A striking disconnect is emerging at the heart of enterprise digital strategy. According to new research published by NTT DATA in March 2026, while 99% of organisations acknowledge that artificial intelligence is driving increased cloud investment, only 14% have achieved the highest levels of cloud maturity required to fully capitalise on that investment. For CFOs, CTOs, and boards navigating digital transformation commitments, this gap is not merely operational — it is a strategic liability.

The Infrastructure Deficit Undermining AI Ambitions

The NTT DATA findings reveal a structural misalignment that many executive teams have been reluctant to confront directly: AI ambitions are accelerating faster than the infrastructure required to sustain them. Some 88% of organisations surveyed acknowledged that their current cloud investments risk undermining both AI progress and cloud-native development. The culprit, in most cases, is legacy system debt — inherited architecture that was never designed for the data volumes, latency requirements, or interoperability demands of modern AI workloads.
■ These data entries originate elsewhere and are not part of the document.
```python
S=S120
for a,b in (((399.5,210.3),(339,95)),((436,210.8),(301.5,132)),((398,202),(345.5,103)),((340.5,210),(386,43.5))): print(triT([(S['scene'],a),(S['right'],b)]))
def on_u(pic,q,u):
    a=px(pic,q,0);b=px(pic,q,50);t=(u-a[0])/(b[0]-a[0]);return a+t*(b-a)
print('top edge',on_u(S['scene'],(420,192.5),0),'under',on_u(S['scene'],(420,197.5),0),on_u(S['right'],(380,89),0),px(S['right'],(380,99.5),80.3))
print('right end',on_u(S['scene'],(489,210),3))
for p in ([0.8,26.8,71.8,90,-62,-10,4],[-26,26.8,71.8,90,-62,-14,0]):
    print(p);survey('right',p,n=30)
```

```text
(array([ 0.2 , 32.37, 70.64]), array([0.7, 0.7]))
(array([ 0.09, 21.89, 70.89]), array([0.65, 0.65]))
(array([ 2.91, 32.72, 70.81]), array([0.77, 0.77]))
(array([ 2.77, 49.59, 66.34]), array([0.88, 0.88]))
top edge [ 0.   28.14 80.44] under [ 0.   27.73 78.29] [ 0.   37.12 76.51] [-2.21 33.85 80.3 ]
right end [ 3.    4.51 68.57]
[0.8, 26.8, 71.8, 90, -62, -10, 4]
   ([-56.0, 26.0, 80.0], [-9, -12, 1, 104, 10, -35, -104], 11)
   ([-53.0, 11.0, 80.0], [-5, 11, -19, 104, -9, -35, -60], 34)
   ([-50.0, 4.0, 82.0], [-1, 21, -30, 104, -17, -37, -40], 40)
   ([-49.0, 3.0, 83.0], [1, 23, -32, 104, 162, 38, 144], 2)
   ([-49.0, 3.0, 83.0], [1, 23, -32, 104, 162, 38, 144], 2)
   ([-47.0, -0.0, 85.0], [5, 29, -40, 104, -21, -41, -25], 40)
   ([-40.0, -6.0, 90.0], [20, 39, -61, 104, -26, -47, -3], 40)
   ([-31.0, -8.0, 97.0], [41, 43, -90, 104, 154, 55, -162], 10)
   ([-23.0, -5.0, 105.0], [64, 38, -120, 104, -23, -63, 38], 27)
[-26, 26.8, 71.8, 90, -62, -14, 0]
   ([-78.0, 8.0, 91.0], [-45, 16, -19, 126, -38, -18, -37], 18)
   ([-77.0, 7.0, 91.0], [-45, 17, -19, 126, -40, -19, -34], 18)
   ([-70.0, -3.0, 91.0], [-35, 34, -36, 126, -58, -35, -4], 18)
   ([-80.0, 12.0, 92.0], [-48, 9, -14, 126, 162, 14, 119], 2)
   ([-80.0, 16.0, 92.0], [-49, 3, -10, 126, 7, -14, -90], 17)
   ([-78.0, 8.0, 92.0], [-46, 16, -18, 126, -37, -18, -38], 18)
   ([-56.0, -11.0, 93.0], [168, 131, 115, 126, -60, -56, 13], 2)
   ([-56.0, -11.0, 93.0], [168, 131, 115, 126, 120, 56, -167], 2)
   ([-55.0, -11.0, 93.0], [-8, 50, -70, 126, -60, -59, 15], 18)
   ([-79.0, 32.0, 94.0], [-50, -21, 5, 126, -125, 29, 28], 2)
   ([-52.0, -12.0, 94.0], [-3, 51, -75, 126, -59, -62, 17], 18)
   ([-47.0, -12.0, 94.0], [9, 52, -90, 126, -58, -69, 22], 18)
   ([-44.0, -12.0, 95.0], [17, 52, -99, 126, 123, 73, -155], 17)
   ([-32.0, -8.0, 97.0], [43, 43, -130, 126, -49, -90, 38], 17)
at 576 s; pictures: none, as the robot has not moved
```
This challenge is particularly acute for mid-market enterprises across Europe, where cloud maturity levels tend to lag behind large-cap peers. The European regulatory environment — encompassing the EU AI Act, DORA, and NIS2 — adds further complexity, as compliance obligations require robust data governance and auditability frameworks that are difficult to retrofit onto fragmented legacy estates. For General Counsel and compliance officers, the risk is not only operational underperformance but potential regulatory exposure where AI systems cannot demonstrate the traceability and oversight that regulators now expect.

Cloud modernisation has consequently emerged as the top infrastructure priority for the next two years, with organisations urged by analysts to reframe cloud not as a cost centre but as a value-creation platform — a shift that demands new KPIs aligned to business outcomes rather than infrastructure metrics alone.

AI Adoption Is Broad but Depth Remains Elusive

Parallel research from EY reinforces both the scale of AI deployment and the unevenness of its impact. Globally, 78% of organisations now use AI in at least one business function, and 71% report regular use of generative AI. Yet the performance differential between leaders and laggards is stark. EY’s concept of the “superfluid enterprise” — organisations that have systematically scaled AI across functions — shows outcomes that are difficult to ignore: 70% employee adoption rates, 30% reductions in operational cycle times, and returns on AI investment exceeding 150%.

These results do not emerge from isolated pilots. They are the product of deliberate platform strategies, executive sponsorship, and — critically — cloud infrastructure mature enough to support scaled deployment. A 451 Research survey corroborates this, identifying AI integration as simultaneously the top digital workplace priority for 52% of organisations and their single greatest implementation challenge. Integration debt and governance gaps are the primary obstacles, with 58% of respondents indicating a preference for strategic, transformation-oriented IT spending over incremental maintenance investment.

Microsoft’s launch of the Agent Factory framework within Azure AI Foundry signals where enterprise AI is heading: towards orchestrated, multi-agent architectures that automate complex workflows at scale. For organisations still rationalising their cloud estate, this represents a widening competitive gap — not a future concern but a present one.

Implications for Business Leaders and Boards

The convergence of these data points carries clear implications for decision-makers responsible for digital strategy and capital allocation:

  • Cloud modernisation is a prerequisite, not a parallel workstream. Boards approving AI investment programmes should simultaneously mandate a structured assessment of cloud maturity. Without this sequencing, AI budgets risk generating limited returns on inadequate foundations.
  • KPI frameworks must evolve. Measuring cloud performance through cost-per-unit metrics alone obscures the value-creation potential that mature cloud environments unlock. M&A Directors conducting technology due diligence should scrutinise target companies’ cloud maturity as a core value driver, not a secondary consideration.
  • Shadow AI is a governance risk that requires immediate attention. UK research cited alongside the NTT DATA study found that 21% of workers are self-funding AI tools for professional use — a figure that points to unmanaged adoption, data leakage risk, and compliance exposure under frameworks such as the EU AI Act’s transparency and accountability provisions.
  • Regulatory readiness and AI readiness are converging. In the European context, organisations that build compliant, auditable AI infrastructure will be better positioned both commercially and regulatorily as enforcement of the AI Act intensifies through 2026 and beyond.

Key Takeaway

The data is unambiguous: AI value realisation is a cloud maturity problem as much as it is an AI strategy problem. Enterprises that treat digital transformation as a continuous, platform-led discipline — rather than a series of discrete technology projects — are demonstrably outperforming peers across cycle time, adoption, and return on investment. For leadership teams in Europe, the imperative is to close the infrastructure gap with urgency, govern AI adoption systematically, and reframe cloud investment as the strategic foundation upon which competitive differentiation will be built over the next decade.